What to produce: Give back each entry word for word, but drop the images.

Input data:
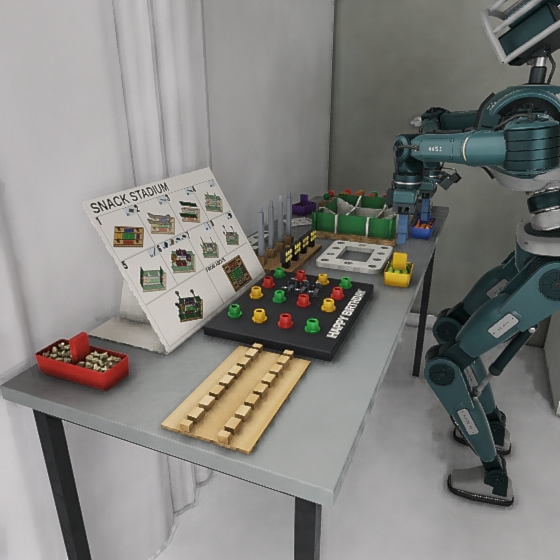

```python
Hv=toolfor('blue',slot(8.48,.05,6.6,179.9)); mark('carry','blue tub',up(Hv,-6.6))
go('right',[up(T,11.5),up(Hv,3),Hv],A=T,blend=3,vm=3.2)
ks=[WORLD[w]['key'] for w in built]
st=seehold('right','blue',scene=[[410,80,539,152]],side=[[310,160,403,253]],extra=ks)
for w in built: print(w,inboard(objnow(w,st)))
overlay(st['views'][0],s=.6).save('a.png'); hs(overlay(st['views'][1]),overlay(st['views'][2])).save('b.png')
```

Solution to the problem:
```python
Hv=toolfor('blue',slot(8.48,.05,6.6,179.9)); mark('carry','blue tub',up(Hv,-6.6))
go('right',[up(T,11.5),up(Hv,3),Hv],A=T,blend=3,vm=3.2)
ks=[WORLD[w]['key'] for w in built]
st=seehold('right','blue',scene=[[410,80,539,152]],side=[[310,160,403,253]],extra=ks)
for w in built: print(w,inboard(objnow(w,st)))
overlay(st['views'][0],s=.6).save('a.png'); hs(overlay(st['views'][1]),overlay(st['views'][2])).save('b.png')
```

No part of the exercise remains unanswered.